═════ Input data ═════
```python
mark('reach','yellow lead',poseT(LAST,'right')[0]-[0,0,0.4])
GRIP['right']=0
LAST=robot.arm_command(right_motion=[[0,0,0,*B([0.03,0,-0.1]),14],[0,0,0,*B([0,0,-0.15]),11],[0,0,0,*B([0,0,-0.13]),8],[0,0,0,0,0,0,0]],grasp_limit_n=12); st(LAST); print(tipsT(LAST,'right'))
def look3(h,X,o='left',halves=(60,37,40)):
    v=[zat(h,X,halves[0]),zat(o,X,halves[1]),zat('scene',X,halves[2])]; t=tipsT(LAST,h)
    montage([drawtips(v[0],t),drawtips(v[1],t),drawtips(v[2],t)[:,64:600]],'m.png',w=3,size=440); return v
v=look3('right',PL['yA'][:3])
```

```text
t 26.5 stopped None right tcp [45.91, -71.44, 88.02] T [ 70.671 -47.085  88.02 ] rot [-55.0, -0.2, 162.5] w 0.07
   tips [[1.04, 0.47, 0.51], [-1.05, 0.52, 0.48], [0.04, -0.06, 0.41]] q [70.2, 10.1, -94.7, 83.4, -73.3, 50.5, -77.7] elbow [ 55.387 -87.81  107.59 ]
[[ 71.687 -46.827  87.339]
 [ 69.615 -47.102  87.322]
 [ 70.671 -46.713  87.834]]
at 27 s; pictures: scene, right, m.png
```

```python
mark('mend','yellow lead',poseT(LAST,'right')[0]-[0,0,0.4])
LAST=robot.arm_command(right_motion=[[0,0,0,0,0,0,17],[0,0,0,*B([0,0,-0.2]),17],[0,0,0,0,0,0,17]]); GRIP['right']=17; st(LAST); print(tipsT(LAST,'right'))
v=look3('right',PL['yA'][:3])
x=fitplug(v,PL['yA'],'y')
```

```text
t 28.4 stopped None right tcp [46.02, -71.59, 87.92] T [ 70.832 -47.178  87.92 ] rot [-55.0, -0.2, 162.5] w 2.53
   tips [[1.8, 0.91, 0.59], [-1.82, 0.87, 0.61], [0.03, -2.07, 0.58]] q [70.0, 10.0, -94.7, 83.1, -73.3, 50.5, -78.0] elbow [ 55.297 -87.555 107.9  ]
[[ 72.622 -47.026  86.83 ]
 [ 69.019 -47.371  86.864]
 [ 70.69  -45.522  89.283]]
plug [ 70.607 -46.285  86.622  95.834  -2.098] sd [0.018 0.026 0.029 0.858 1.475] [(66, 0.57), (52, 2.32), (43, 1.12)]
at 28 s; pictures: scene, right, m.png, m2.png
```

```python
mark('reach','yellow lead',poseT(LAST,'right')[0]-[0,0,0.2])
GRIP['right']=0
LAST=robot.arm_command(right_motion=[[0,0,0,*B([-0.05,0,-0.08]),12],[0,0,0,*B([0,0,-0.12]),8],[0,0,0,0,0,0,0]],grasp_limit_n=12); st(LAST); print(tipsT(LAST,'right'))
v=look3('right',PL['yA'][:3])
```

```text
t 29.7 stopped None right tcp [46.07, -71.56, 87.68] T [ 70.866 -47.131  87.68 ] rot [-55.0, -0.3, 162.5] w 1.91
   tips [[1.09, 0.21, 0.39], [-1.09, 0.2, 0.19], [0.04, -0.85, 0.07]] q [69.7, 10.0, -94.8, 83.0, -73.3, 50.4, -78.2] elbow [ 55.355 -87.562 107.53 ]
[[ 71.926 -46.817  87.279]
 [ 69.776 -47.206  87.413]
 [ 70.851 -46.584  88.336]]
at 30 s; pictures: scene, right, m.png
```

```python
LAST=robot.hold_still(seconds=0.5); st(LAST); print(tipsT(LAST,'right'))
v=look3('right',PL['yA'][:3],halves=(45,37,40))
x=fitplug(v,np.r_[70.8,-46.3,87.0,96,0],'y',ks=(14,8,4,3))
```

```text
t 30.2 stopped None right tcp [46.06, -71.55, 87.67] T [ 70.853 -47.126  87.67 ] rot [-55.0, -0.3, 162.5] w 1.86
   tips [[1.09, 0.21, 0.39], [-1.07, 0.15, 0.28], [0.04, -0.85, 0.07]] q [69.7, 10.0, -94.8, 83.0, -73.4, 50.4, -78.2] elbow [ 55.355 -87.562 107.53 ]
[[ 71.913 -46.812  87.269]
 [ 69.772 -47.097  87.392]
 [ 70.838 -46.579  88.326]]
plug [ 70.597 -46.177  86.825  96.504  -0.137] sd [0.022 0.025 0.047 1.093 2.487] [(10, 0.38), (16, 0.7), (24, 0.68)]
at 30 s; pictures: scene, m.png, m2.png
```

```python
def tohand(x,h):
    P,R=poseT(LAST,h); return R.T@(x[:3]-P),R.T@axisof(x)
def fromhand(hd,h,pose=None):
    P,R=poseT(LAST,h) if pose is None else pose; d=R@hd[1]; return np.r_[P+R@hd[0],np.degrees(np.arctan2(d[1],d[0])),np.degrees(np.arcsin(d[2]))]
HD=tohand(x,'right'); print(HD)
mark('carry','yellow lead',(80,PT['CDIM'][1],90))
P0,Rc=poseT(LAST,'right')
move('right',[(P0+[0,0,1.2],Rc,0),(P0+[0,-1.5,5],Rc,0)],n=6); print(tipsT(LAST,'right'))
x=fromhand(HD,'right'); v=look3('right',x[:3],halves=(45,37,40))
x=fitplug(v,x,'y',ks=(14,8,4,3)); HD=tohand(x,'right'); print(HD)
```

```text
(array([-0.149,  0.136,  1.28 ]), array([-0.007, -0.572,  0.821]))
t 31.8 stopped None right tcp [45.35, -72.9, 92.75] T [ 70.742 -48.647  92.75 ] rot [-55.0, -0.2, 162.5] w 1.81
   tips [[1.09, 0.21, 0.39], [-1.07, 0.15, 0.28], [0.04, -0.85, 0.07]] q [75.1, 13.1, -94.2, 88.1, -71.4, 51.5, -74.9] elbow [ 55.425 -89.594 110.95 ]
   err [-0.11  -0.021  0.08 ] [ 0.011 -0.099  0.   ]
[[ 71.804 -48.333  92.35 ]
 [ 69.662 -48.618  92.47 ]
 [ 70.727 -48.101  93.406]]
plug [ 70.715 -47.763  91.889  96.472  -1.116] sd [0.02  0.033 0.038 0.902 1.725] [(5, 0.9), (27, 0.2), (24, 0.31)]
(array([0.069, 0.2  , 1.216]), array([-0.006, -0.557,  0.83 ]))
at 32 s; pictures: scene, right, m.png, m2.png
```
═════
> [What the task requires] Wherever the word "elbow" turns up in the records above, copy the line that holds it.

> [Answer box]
   tips [[1.04, 0.47, 0.51], [-1.05, 0.52, 0.48], [0.04, -0.06, 0.41]] q [70.2, 10.1, -94.7, 83.4, -73.3, 50.5, -77.7] elbow [ 55.387 -87.81  107.59 ]
   tips [[1.8, 0.91, 0.59], [-1.82, 0.87, 0.61], [0.03, -2.07, 0.58]] q [70.0, 10.0, -94.7, 83.1, -73.3, 50.5, -78.0] elbow [ 55.297 -87.555 107.9  ]
   tips [[1.09, 0.21, 0.39], [-1.09, 0.2, 0.19], [0.04, -0.85, 0.07]] q [69.7, 10.0, -94.8, 83.0, -73.3, 50.4, -78.2] elbow [ 55.355 -87.562 107.53 ]
   tips [[1.09, 0.21, 0.39], [-1.07, 0.15, 0.28], [0.04, -0.85, 0.07]] q [69.7, 10.0, -94.8, 83.0, -73.4, 50.4, -78.2] elbow [ 55.355 -87.562 107.53 ]
   tips [[1.09, 0.21, 0.39], [-1.07, 0.15, 0.28], [0.04, -0.85, 0.07]] q [75.1, 13.1, -94.2, 88.1, -71.4, 51.5, -74.9] elbow [ 55.425 -89.594 110.95 ]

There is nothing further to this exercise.